Ich war gestern auf einer "Vorträge, Podiums- und Publikumsgespräch"-Veranstaltung vom http://www.grundeinkommen-bremen.de zur bundesweiten http://www.woche-des-grundeinkommens.eu. Vernetzt sind Veranstalter und Dozenten über das Netzwerk http://www.grundeinkommen.de, dessen Mitglied auch ich bin. Hauptgrund teilzunehmen war für mich, daß ich den Bremer Direktkandidaten von http://www.grundeinkommen-ist-waehlbar.de kennenlernen wollte. Er gehört keiner Partei an, sondern mit seinem "Elephant Grundeinkommen" der Grundeinkommens-Bewegung.
Bewegung also.
Als erstes habe ich geguckt, wer sich denn da bewegt. Es waren dort u.a.
- Leute aus anderen Bewegungen (z.B. Direkte Demokratie)
- Leute aus religiös oder spirituell motivierten Kreisen
- Leute mit pauschaler Antikapitalismusgesinnung
- Leute aus Hartz-4-nahen, aber nicht bildungsfernen "Schichten"
Netzwerker also. Und Geisteswesen. Und Systemgegner. Und Armutsgefährdete. Was fehlte, waren die bürgerliche Mitte, sowie Vertreter politischer Parteien. Es war also so ganz anders als der momentane Wahlkampf, in dem sich eben politische Parteien um die Gunst der bürgerlichen Mitte bemühen.
Der Bremer Direktkandidat moderierte die Veranstaltung, und die einzige Referentin -- eine ehrenamtlich tätige Aktivistin der Katholischen Arbeitnehmerbewegung (KAB) -- stellte die Motivation und ein paar Aspekte eines eigenen Modells zum bedingungslosen Grundeinkommen (BGE) vor. Es war kein BGE-Modell auf Basis sozialer Marktwirtschaft, sondern eher ein sozialistisches Gesamtprogramm ohne Bedarfsprüfung bei der Grundsicherung. Meine Zustimmung fand es in vielen entscheidenden Punkten und Aussagen nicht.
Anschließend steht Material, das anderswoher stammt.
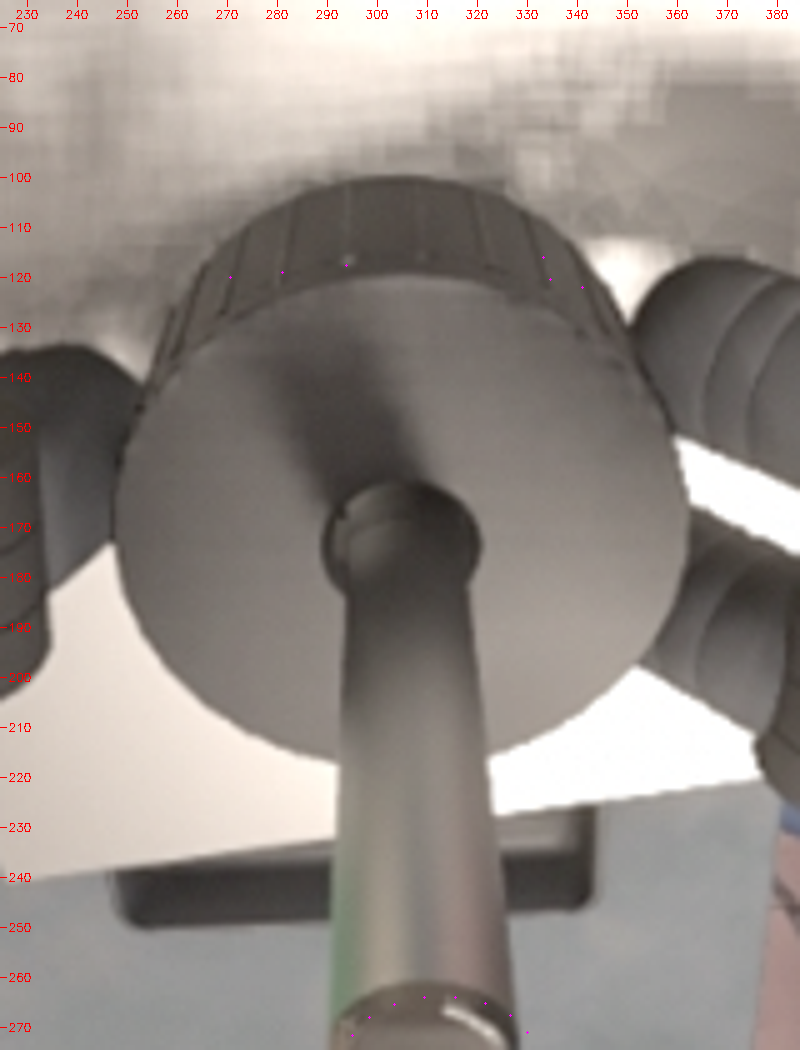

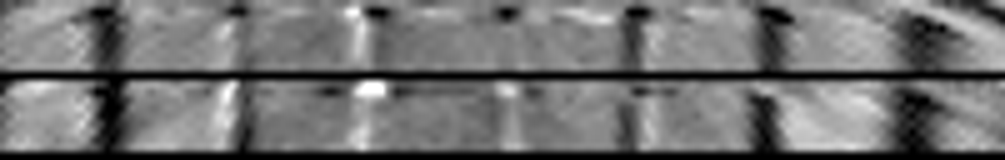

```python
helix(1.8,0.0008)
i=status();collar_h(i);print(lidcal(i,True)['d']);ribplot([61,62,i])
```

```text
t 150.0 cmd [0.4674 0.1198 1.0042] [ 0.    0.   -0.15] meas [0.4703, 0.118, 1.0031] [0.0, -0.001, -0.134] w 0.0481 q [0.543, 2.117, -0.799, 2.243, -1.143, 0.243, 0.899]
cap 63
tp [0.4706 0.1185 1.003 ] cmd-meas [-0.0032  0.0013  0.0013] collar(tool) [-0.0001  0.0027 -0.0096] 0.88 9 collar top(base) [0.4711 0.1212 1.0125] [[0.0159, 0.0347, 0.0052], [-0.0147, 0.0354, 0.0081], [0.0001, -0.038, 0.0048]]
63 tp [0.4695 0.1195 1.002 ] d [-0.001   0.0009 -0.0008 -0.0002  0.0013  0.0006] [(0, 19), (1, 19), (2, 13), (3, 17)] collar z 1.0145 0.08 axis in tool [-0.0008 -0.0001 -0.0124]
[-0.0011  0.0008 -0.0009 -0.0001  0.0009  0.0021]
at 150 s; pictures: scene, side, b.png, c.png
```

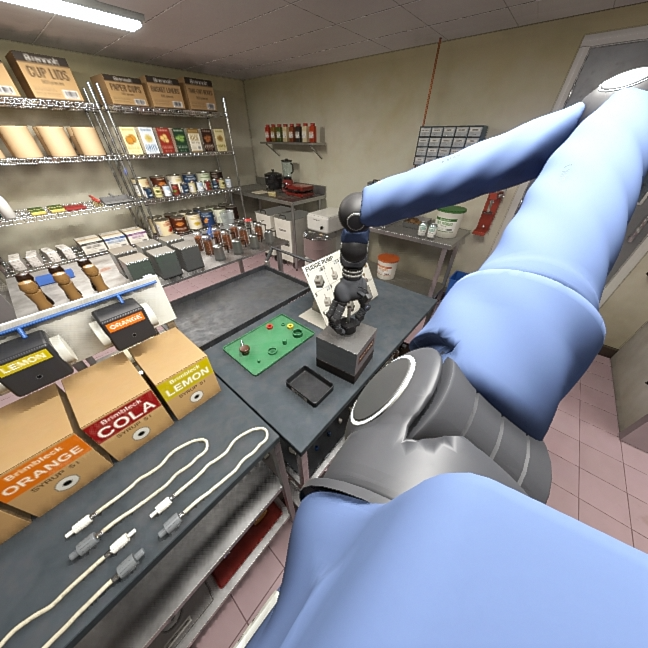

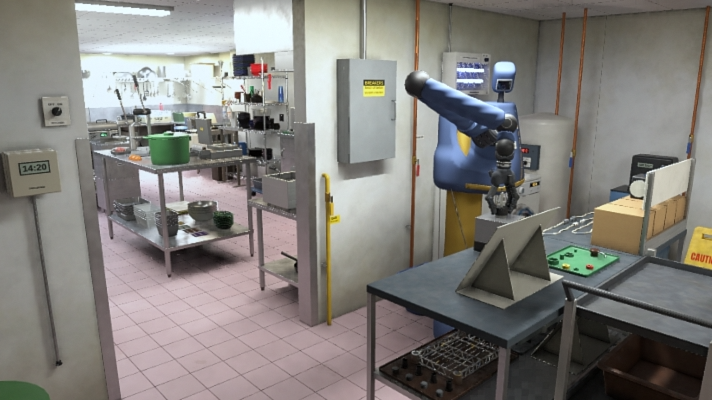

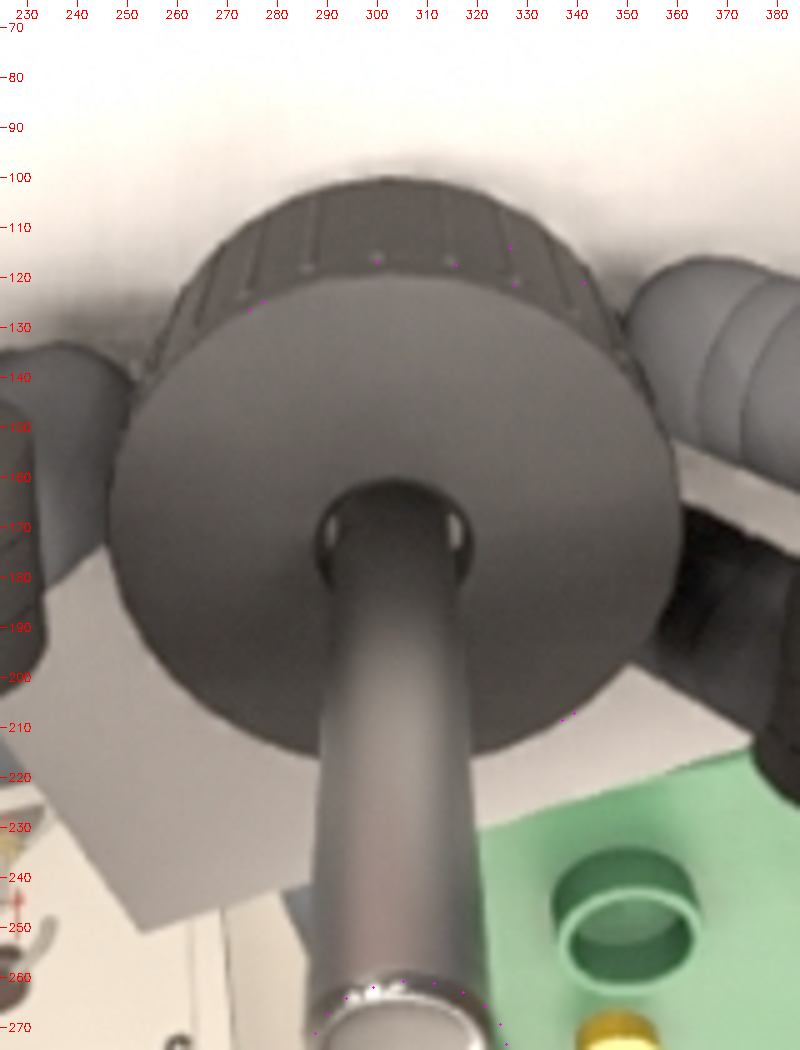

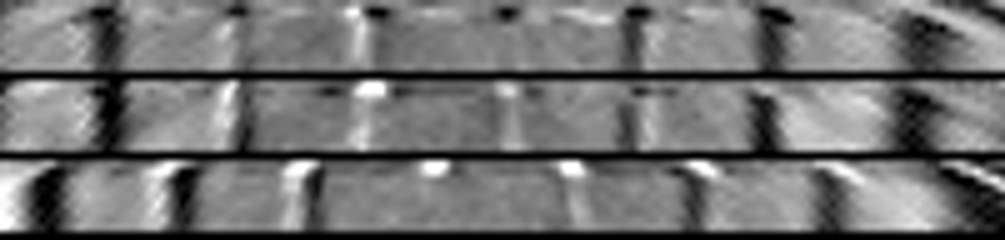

Sehr nett fand ich eine Bemerkung aus dem Publikum: "Ich kann mit einer Intellektualisierung oder einer Emotionalisierung des Themas nichts anfangen." Sie erinnerte mich an den Artikel http://www.grundeinkommen.de/09/09/2009/die-sklaverei-abschaffen.html, jüngst publiziert auf der Hauptseite des Netzwerks Grundeinkommen, der -- wie so viele -- eben beides tut. Und deshalb auch nicht nützlich ist, weil er Menschen, die sich bloß informieren wollen, verwirrt.
So äußerte sich z.B. eine alte Dame aus dem Publikum gestern dann auch bestürzt: Sie besitze ein Haus, erzählte sie, und habe Einnahmen aus Vermietung, sowie eine reichliche Pension. Sie benötige diese Einkünfte auch, weil sie gelegentlich Dinge wie Dach-Reparaturen usw. finanzieren müsse. Wenn es nun ein Grundeinkommen gäbe, dann könne sie das ja alles nicht mehr bezahlen und wisse nicht, wie sie dann klarkommen solle. Ob man denn mit einem Grundeinkommen überhaupt noch ein Haus besitzen dürfte, fragte sie ernsthaft. Für sie war das BGE unverständlich und irgendwie anders, also irgendwie Kommunismus.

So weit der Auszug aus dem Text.